Into the Woods Credit Harry Elletso
By Grace Hatchell, currently wondering if I’d have had the nerve to audition… (probably not, but I’d have cheered from the sidelines)
National Youth Music Theatre celebrates its 50th anniversary in 2026 with a major programme, including West Side Story, Just So, The Ragged Child, and new musical development, following a record 1,300 young people auditioning across the UK.
Now I’ll be honest with you… when something says “50th anniversary”, you expect a bit of looking back, don’t you? Bit of nostalgia, bit of “remember when”.
But this? This feels like it’s got one foot in the past… and the other marching straight into the future.
Because the National Youth Music Theatre — that’s NYMT if you’ve ever seen the name pop up — isn’t just celebrating 50 years. It’s doing it by putting the spotlight exactly where it always has: on the next generation.
And when I say next generation… I mean it properly.
More than 1,300 young people auditioned across 13 cities, over 20 audition days — all hoping to be part of this 50th anniversary season. And when you look at what’s on offer, you can see exactly why.
We’re talking large-scale productions, new musical development, workshops, and training opportunities across performance, music, design and technical theatre. It’s not just one show — it’s a full programme designed to give young people a proper way in.

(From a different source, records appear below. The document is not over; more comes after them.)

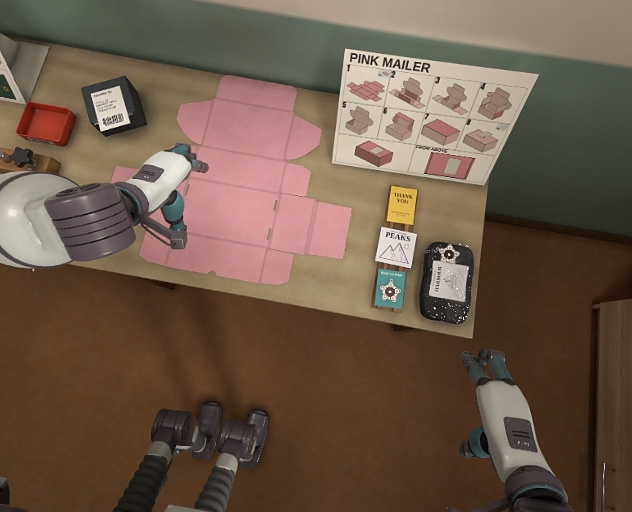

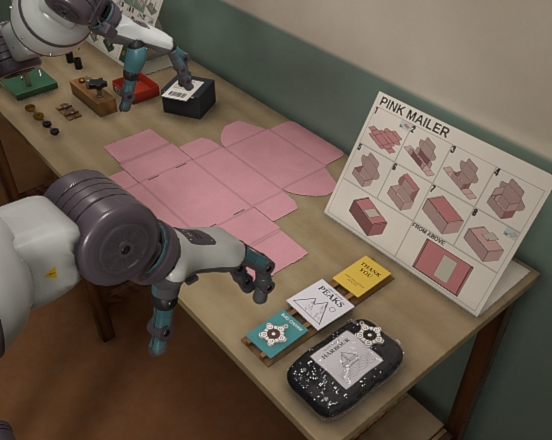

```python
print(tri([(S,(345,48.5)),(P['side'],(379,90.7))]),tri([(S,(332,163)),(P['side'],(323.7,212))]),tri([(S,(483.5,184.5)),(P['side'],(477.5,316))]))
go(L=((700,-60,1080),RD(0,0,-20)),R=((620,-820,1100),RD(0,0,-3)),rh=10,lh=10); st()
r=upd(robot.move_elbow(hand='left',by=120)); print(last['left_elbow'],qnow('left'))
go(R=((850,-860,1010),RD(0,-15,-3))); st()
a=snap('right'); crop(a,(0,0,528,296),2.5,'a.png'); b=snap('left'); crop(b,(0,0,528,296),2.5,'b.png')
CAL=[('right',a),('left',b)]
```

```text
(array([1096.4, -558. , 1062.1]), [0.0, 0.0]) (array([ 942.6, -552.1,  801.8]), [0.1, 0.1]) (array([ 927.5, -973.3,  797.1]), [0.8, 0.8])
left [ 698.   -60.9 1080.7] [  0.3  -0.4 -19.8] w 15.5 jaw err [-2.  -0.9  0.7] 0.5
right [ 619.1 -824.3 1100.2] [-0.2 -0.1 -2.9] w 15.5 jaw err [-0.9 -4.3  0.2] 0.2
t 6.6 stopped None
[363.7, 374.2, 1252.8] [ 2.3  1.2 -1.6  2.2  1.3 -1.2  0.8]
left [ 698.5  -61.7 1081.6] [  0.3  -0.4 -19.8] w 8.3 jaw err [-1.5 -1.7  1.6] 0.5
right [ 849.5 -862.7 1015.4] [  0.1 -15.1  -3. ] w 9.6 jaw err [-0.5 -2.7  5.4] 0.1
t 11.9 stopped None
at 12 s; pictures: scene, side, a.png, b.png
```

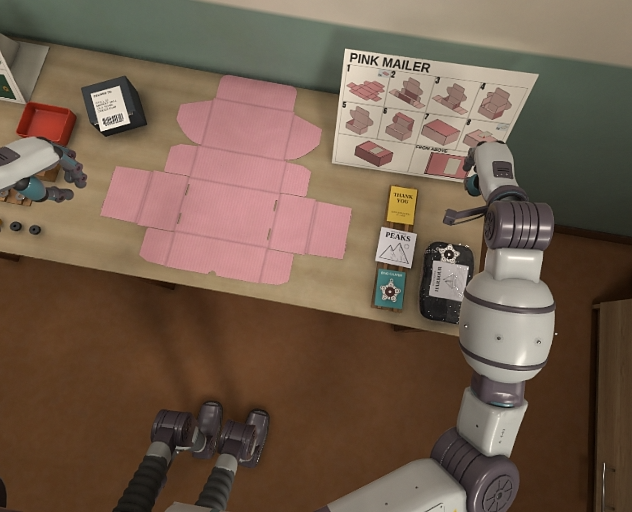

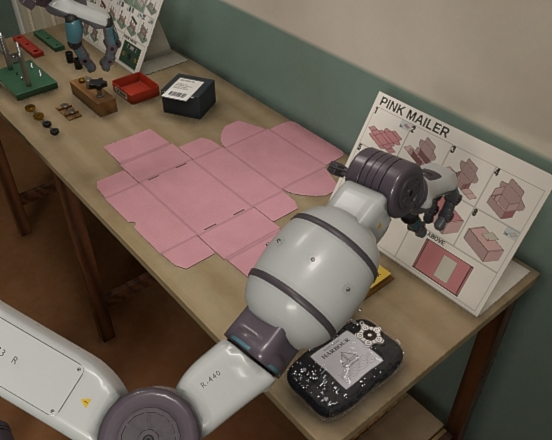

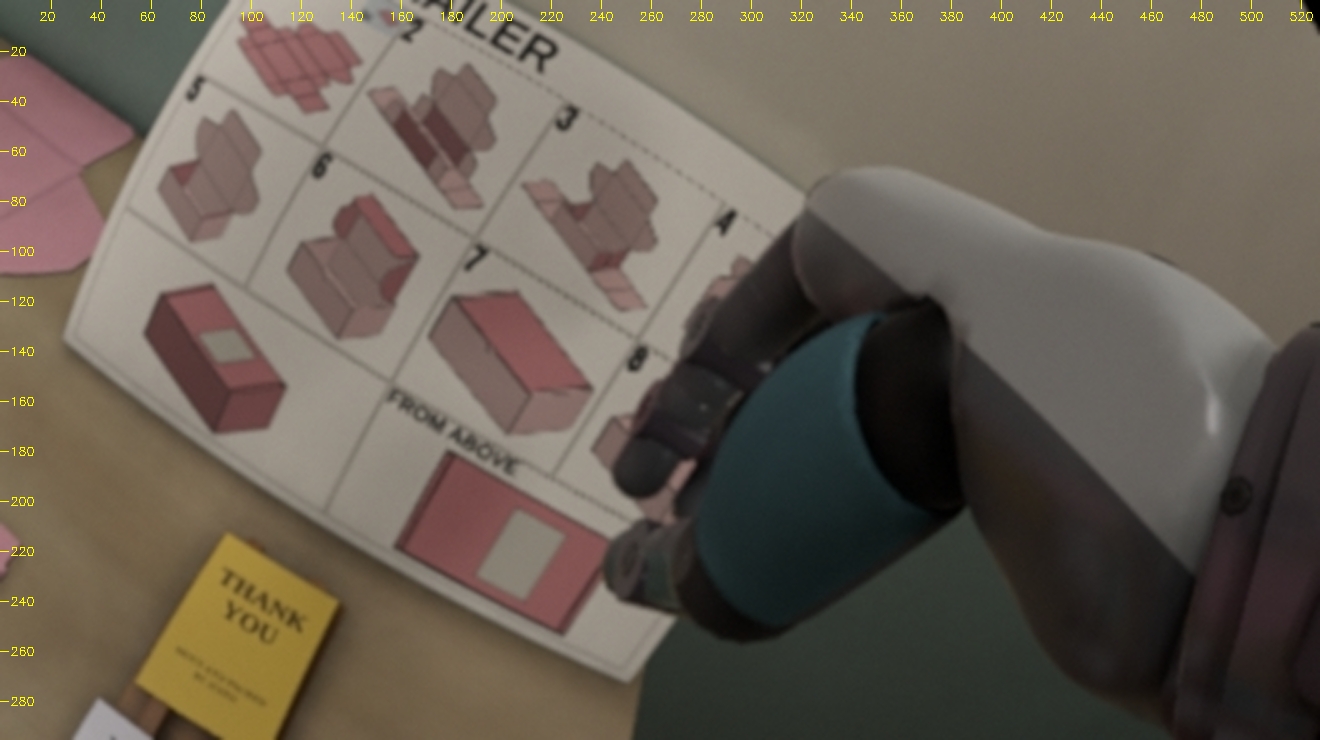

And tying it all together is the theme of dreams — not in a fluffy way, but in that real, slightly nerve-wracking, slightly exciting way. The kind where you don’t quite know where it’ll lead, but you go anyway
And the shows? Oh, they’ve gone big.
There’s The Ragged Child, coming back home — a musical that’s become a bit of an NYMT staple, now revived with a company of over 50 young performers. Proper scale, that.
Then you’ve got West Side Story opening the Birmingham programme, with a cast of 40 and an orchestra of more than 30. Love, division, hope — all the big themes, but carried by young voices stepping into something iconic.
And I quite like this — they’ve balanced it.
Because alongside the classics, there’s Just So, full of discovery and identity (which feels very fitting, doesn’t it?), and then brand new work like Every Day, where the entire ensemble shares the central role. Now that’s bold. That’s the sort of idea that makes you lean forward a bit.
But it’s not just about what ends up on stage.
There are workshops, masterclasses, residential courses — all the behind-the-scenes stuff that actually builds people. Writers, designers, technicians, not just performers.
And that’s the bit I always think gets overlooked.
Because we all see the finished show… but this is where it starts.
There’s even new musicals being developed right now — titles like Unbound, Lifelines, and The Unstoppable Letty Pegg — which, let’s be honest, might be the shows people are talking about in a few years’ time.
And tucked into it all is something I really liked…
A return to GROWL The Reunion at the FUSE International Festival, reconnecting with an international youth partnership that started back in 2019. Because it’s not just about talent — it’s about connection too.
Chris Cuming, NYMT’s Artistic Director, puts it plainly. Dreams get pushed aside sometimes. Life gets in the way. But for 50 years, NYMT has kept making space for them — giving young people the chance to be bold, to tell stories, to step onto stages they might never have imagined.
And I think that’s what this really is.
Not just a celebration of what’s been…
…but a quiet reminder of where everything you see on the big stages often begins.
With someone young, probably a bit nervous… stepping forward and giving it a go.
And if you ask me?
That’s just as exciting as opening night.